Далеко за полночь двое подвыпивших граждан

вваливаются вовнутрь и, непринуждённо падая на пол,

с интересом разглядывают компанию с гитарой.

Один из них знал в армии пару аккордов,

и, кстати, есть бутылка, из-за которой Верка

их и прогнала с шурином ночью с кухни –

вот дура, будто не знает, что есть вокзал.

 

«Девчонки, давайте знакомиться!

Пацаны, забацаем "Владимирский централ"!»
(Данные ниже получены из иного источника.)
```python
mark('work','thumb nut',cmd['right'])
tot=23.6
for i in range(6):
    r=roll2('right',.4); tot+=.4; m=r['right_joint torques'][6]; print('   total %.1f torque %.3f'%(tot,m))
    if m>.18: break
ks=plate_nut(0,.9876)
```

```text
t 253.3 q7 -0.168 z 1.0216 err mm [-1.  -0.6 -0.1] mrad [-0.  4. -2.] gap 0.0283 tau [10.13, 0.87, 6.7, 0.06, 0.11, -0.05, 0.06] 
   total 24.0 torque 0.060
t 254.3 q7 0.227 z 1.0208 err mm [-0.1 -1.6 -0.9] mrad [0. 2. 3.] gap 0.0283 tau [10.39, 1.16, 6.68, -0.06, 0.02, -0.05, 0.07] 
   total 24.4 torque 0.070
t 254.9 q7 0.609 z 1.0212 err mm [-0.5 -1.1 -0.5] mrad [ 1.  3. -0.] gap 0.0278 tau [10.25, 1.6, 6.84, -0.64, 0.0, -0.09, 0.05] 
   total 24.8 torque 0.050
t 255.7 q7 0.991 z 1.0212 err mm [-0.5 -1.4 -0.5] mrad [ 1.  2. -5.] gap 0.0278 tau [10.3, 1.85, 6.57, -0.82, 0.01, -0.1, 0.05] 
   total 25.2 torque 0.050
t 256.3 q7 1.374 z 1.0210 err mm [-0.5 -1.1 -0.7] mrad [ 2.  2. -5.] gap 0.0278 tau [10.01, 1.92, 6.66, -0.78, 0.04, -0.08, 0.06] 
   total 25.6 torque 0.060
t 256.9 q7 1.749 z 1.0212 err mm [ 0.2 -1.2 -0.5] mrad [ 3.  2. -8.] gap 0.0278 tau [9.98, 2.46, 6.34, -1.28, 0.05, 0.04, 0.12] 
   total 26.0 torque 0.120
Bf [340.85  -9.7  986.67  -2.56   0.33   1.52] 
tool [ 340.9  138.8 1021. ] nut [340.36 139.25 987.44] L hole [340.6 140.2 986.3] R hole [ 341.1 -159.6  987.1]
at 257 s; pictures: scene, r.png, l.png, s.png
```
Майки понимает, что до электрички три часа,

уходить отсюда решительно некуда,

а вот, кстати, и водка, и вода из колонки –

нехитрая зимняя трапеза.

 

К утру энтузиазм, опьянение и усталость

приходят к общему знаменателю –

вместе с электричкой на Малую Вишеру.

«Девчата, оставайтесь! Ну что вам, впадлу?», –

слышен отчаянный вопль с платформы,

и незнакомец с выправкой десантника,

невозмутимо закатывающий рукава,

уже спрашивает, не нуждается ли кто-нибудь

в его добровольной и бескорыстной помощи.

 

Они завернутся в чёрное знамя, чтобы согреться,

будут наперебой обсуждать поведение пьяных уродов

и сравнительные достоинства Цоя с Мориссоном,

потом доедут до Питера, обменяются телефонами

и расстанутся навсегда, никак не решив,

стоило ли так поспешно бежать из Окуловки

и не обмануты ли те двое, что остались там навсегда.

 

Они, в общем-то, никогда этого не узнают.

 

Синицы

 

1.

 

Москва семидесятых навсегда осталась в моей памяти

при хорошей погоде – зимой и, особенно, летом.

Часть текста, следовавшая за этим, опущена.